Minggu, 20 September 2020

Pakta Integritas, Bukti Otoritarianisme Kampus

 Munculnya Pakta Integritas di kampus UI beberapa waktu lalu menuai pro kontra. Banyak pihak menolak dan menilai pakta ini sebagai upaya memberangus kebebasan berpolitik mahasiswa. Penolakan datang dari Badan Eksekutif Mahasiswa (BEM) Universitas Indonesia yang menentang pakta integritas untuk mahasiswa baru tahun ajaran 2020/2021 dan menyebut perjanjian di atas meterai itu bisa mengekang hak berpolitik mahasiswa. 

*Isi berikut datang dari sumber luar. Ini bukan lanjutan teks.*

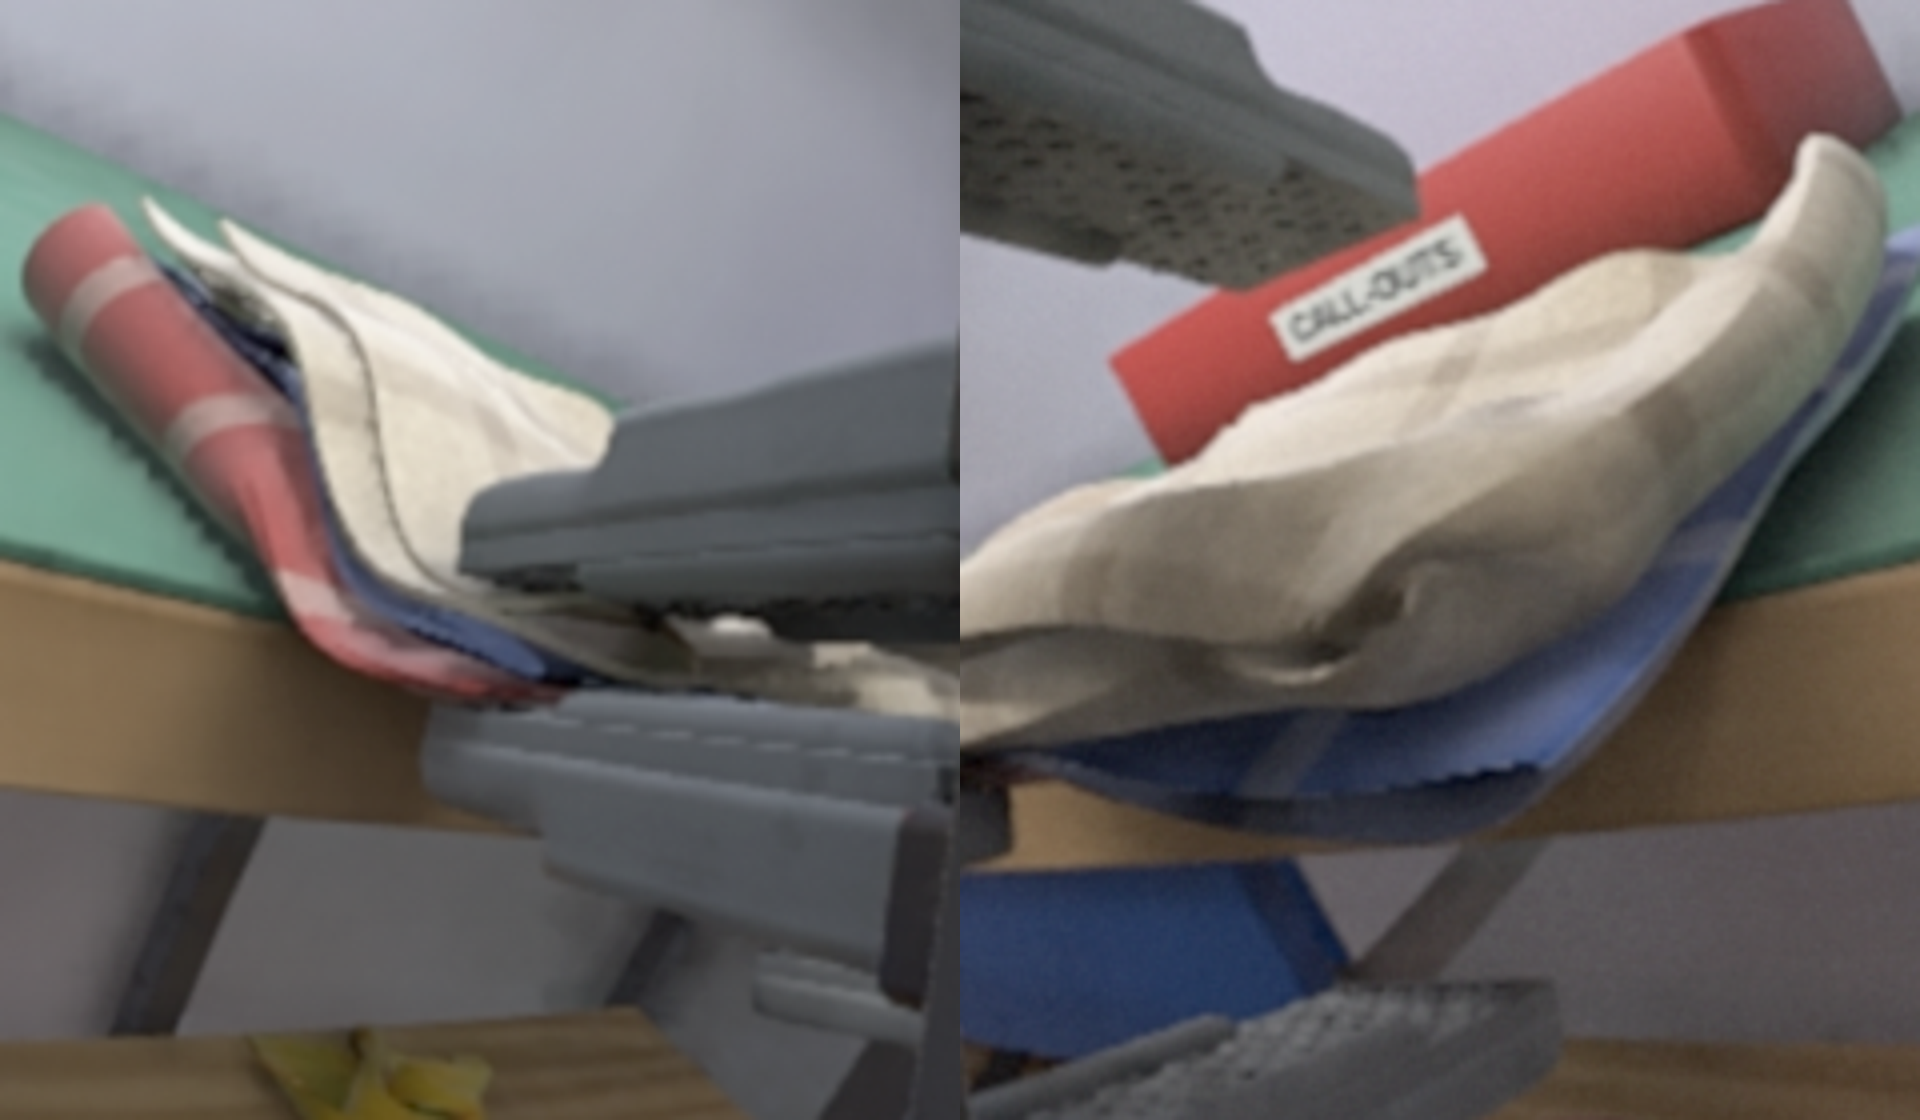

Penolakan lainnya datang dari Mantan Wakil Ketua DPR Fadli Zon yang mendukung Badan Eksekutif Mahasiswa Universitas Indonesia menolak menandatangani Pakta Integritas untuk mahasiswa baru tahun ajaran 2020-2021. Dia mengingatkan bahwa jangan sampai hal tersebut memasung hak politik. Rocky Gerung pun menilai penandatanganan Pakta Integritas untuk mahasiswa baru Universitas Indonesia (UI) mengancam kebebasan mahasiswa, dan tidak sesuai dengan tradisi di Kampus Perjuangan itu. Bahkan anggota Komisi X DPR RI dari Fraksi Gerindra Ali Zamroni menilai materi pakta integritas bagi mahasiswa baru UI seolah menarik mund2😊😊😑ur demokrasi di Indonesia.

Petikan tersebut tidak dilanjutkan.